Friday, June 25, 2010

An Intractable Fiscal Problem - by David Rosenberg (The Massive, Snowballing Debt Bulge)



An Intractable Fiscal Problem
by David Rosenberg


Even with low interest rates, the massive debt bulge has become so large that interest charges on the public debt are within 3 years of absorbing over 30% of the revenue base, which then makes it that much tougher to reverse course. 

In other words, the fiscal problem is becoming increasingly structural and we are already at the stage where even if the economy were running flat out at full employment, the deficit would still be over 7% relative to GDP. At some point, this will begin to impede economic progress.

When you add up the entitlement programs, you know — the ones you can’t cut back on, and interest payments on the grotesque debt load, we have 65% of total government spending that can’t be touched. 

In the next decade, under status quo policies, this “mandatory” share of the spending pie goes to 72%. Tack on the defense budget, my friends, and we are up to 88% of federal government outlays that are next to impossible to reverse. 

So tell me — we are going to reverse this seemingly intractable run up in the public debt to GDP ratio by slicing 12% of the spending pie that is discretionary? It won’t be enough, even if all that 12% remainder ‘pork and barrel’ spending were eliminated altogether.

So guess what the future holds … higher taxes: very likely a national sales tax. It works in Europe. It has also worked in Canada. Japan is planning to double its national sales tax from 5% to deal with its fiscal challenge. 

It stands to reason that a federal consumption tax will have to be part and parcel of any U.S. strategy to solve what is increasingly becoming an intractable budgetary deficit.

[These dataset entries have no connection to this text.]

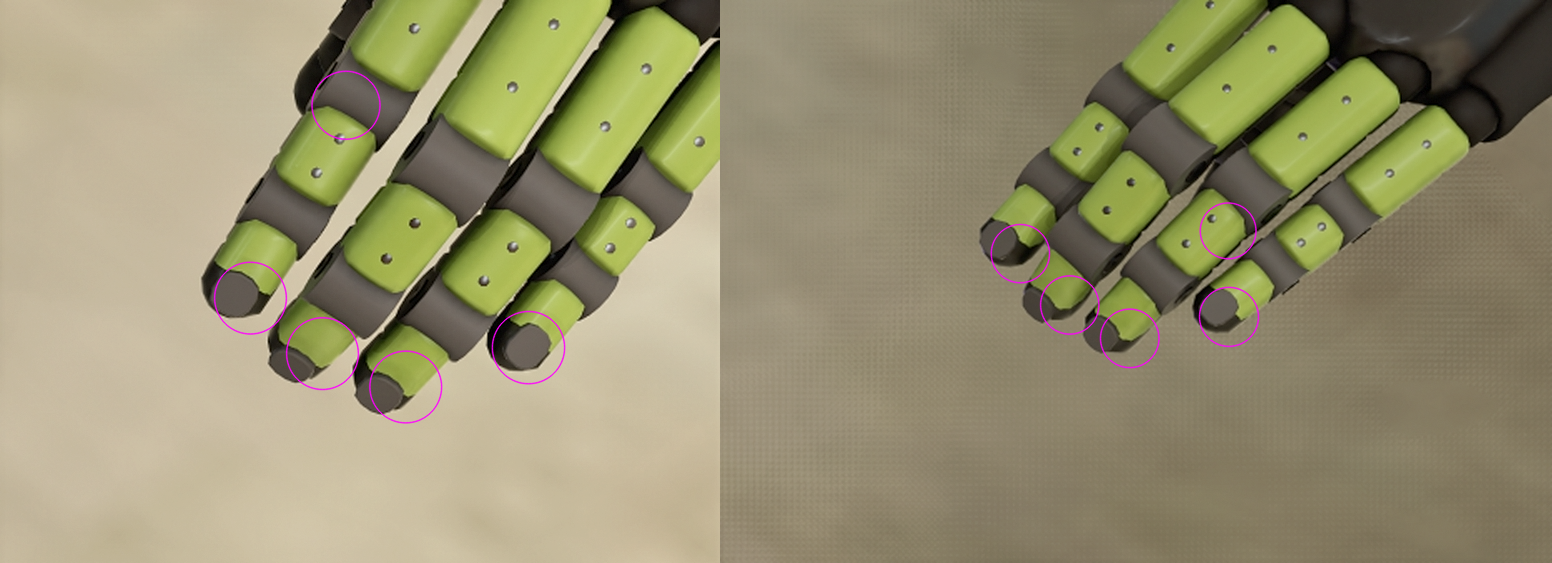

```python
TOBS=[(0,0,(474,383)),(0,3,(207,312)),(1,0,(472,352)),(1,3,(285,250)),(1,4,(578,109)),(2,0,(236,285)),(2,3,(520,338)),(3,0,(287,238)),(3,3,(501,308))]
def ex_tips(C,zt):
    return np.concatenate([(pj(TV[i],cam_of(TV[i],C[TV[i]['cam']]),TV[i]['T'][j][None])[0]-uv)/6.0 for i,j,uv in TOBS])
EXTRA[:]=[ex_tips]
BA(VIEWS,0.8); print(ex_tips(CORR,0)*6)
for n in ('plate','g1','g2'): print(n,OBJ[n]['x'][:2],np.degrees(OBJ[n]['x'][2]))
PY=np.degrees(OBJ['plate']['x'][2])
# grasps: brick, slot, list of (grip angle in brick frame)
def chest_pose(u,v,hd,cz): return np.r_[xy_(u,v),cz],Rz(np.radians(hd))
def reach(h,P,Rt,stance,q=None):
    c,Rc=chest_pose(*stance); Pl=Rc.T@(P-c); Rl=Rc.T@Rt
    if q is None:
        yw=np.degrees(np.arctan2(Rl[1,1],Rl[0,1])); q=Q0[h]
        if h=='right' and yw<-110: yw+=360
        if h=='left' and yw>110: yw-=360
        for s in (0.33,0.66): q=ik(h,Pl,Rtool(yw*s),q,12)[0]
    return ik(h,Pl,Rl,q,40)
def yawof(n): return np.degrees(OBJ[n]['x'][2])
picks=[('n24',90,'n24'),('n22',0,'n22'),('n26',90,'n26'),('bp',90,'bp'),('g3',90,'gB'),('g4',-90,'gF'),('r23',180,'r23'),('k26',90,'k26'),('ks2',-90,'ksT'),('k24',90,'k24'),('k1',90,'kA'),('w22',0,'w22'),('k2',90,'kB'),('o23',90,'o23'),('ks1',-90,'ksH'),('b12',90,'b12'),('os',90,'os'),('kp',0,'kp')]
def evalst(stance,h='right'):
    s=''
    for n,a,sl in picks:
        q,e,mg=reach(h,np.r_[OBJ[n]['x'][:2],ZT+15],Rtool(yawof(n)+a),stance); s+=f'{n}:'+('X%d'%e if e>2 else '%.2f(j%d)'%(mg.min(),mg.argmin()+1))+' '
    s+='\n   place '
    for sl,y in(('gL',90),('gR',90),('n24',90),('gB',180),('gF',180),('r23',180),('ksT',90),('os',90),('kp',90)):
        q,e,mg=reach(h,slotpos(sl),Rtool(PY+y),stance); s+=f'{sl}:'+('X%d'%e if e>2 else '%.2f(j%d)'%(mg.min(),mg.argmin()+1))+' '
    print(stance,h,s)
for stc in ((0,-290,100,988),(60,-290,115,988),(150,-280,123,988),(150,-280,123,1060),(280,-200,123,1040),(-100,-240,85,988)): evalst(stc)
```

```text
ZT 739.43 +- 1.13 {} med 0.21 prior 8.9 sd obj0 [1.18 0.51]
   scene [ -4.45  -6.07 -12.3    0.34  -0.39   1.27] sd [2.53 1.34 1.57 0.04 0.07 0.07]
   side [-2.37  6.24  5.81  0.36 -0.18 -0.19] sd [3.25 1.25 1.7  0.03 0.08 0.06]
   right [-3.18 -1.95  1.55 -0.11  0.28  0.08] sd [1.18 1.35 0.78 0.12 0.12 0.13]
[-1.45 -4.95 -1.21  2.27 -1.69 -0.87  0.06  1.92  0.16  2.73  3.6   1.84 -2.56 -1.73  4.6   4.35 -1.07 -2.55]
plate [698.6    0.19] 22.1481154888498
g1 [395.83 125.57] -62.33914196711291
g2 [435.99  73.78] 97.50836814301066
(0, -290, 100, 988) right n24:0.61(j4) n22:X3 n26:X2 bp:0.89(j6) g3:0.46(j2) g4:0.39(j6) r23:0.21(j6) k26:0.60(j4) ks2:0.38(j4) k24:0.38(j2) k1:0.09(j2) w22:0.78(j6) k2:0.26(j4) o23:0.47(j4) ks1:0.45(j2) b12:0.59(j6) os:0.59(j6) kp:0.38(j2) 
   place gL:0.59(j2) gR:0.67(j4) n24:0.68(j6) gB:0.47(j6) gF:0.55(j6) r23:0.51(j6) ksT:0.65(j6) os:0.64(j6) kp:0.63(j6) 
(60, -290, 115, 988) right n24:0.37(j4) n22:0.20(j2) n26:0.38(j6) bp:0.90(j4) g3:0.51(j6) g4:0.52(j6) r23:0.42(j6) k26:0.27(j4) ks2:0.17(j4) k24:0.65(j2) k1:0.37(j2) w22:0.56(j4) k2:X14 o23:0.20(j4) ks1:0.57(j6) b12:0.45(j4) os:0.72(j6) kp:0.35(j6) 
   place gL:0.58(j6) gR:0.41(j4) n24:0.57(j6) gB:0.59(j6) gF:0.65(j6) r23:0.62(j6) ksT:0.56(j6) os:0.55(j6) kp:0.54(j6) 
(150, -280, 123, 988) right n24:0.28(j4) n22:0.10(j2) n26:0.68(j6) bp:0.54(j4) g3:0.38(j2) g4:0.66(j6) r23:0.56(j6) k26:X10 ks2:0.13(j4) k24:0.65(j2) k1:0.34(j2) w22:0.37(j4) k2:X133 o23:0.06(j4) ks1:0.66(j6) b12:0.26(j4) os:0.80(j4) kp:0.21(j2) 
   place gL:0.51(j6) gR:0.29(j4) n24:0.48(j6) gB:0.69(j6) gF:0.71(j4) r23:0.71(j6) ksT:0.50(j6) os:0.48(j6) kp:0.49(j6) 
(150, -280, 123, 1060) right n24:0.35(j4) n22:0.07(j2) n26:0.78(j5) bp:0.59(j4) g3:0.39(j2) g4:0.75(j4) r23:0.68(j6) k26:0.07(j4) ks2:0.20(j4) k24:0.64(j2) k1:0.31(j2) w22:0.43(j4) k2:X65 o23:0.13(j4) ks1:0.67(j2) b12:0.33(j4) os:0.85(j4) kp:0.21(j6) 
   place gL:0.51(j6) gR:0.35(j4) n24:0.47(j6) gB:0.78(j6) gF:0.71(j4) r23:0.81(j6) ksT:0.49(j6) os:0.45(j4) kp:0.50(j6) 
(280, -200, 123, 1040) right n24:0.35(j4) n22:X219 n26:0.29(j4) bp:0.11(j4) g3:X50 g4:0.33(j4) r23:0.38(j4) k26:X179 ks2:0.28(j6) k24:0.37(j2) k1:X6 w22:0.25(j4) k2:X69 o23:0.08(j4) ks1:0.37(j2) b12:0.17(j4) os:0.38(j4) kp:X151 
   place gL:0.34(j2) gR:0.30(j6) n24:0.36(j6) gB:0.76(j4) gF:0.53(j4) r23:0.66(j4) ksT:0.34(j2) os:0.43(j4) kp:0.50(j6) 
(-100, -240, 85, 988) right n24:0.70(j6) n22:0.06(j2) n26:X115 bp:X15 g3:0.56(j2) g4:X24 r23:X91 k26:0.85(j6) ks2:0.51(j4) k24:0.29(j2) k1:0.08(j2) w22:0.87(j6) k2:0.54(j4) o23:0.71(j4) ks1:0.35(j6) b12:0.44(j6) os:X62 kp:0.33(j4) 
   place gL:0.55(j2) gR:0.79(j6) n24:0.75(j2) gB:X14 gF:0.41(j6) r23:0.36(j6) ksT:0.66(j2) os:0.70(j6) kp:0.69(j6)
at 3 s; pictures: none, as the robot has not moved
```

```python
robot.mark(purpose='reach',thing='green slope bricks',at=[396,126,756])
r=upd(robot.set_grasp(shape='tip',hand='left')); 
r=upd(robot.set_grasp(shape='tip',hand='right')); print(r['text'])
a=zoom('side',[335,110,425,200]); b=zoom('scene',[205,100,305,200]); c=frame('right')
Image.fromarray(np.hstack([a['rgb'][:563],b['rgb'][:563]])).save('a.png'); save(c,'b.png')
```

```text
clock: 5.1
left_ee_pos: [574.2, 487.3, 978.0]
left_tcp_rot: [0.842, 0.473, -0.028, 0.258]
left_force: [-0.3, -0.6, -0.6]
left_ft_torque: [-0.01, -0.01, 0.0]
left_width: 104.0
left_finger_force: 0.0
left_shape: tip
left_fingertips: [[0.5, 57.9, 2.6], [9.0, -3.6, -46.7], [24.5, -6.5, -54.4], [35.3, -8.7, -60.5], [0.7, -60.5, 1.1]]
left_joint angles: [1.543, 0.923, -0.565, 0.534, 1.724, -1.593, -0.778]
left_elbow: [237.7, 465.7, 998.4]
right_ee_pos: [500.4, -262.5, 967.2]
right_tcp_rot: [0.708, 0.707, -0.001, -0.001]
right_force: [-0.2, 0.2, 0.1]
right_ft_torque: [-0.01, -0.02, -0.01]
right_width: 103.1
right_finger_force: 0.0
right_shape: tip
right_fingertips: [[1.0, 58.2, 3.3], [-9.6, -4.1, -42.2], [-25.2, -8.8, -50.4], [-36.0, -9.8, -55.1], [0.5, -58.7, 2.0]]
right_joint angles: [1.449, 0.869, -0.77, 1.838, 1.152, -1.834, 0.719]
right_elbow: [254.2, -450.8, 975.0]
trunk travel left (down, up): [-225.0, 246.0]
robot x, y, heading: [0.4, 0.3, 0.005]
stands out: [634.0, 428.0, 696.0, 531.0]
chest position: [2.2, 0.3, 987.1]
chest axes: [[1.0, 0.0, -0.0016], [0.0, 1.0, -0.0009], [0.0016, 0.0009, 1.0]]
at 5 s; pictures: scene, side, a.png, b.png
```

Indeed, while many a Keynesian will point to the need for a government-led demand boost, the problem is that when the deficits and debts become structural, what is known as the “Ricardian Equivalence” sets in and this means that the fiscal stimulus does more harm than good for the economy.

Unfortunately, while the bailouts saved insolvent banks (oh, we’re not Japan at all) the stimulus from this Administration involved a series of short-term quick fixes that provided no long-term multiplier impact. At least FDR put people to work — not merely to pay them to be idle. At least Eisenhower built highways -- with a long-run payback.

Read the entire article here...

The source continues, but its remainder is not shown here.